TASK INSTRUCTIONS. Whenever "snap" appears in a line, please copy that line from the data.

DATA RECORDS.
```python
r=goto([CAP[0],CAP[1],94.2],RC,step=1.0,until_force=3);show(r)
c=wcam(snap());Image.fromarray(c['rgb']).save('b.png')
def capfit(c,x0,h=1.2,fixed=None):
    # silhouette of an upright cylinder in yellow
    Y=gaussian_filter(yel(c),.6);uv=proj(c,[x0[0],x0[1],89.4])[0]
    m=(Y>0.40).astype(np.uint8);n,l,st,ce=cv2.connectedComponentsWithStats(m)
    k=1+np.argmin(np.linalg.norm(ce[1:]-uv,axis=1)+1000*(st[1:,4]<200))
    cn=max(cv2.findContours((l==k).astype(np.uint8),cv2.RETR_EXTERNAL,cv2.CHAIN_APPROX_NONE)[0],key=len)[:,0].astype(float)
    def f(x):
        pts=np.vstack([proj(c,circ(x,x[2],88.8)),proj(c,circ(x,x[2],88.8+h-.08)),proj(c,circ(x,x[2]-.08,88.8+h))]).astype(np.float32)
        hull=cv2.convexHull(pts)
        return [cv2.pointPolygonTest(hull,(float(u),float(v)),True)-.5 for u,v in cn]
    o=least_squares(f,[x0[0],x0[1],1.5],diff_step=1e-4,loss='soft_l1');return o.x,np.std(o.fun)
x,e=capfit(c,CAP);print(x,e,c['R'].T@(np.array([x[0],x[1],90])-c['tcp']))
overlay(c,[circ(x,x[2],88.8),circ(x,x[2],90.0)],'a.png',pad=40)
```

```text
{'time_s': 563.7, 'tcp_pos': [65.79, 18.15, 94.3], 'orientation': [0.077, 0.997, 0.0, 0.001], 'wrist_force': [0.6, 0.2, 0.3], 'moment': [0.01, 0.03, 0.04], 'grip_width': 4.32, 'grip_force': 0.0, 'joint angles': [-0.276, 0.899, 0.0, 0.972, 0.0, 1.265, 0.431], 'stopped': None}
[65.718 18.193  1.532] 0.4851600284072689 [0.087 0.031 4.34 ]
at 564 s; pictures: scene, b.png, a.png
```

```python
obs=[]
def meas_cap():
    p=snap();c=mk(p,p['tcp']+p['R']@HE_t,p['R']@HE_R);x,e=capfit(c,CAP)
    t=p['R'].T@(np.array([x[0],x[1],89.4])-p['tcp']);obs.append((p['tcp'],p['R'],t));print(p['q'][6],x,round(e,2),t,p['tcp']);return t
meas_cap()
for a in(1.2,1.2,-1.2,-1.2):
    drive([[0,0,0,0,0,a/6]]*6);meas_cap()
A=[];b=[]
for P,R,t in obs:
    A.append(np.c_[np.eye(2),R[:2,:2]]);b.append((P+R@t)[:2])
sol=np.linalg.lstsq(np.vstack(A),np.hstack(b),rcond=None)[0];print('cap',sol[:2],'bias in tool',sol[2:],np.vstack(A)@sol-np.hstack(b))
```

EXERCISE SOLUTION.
c=wcam(snap());Image.fromarray(c['rgb']).save('b.png')
    p=snap();c=mk(p,p['tcp']+p['R']@HE_t,p['R']@HE_R);x,e=capfit(c,CAP)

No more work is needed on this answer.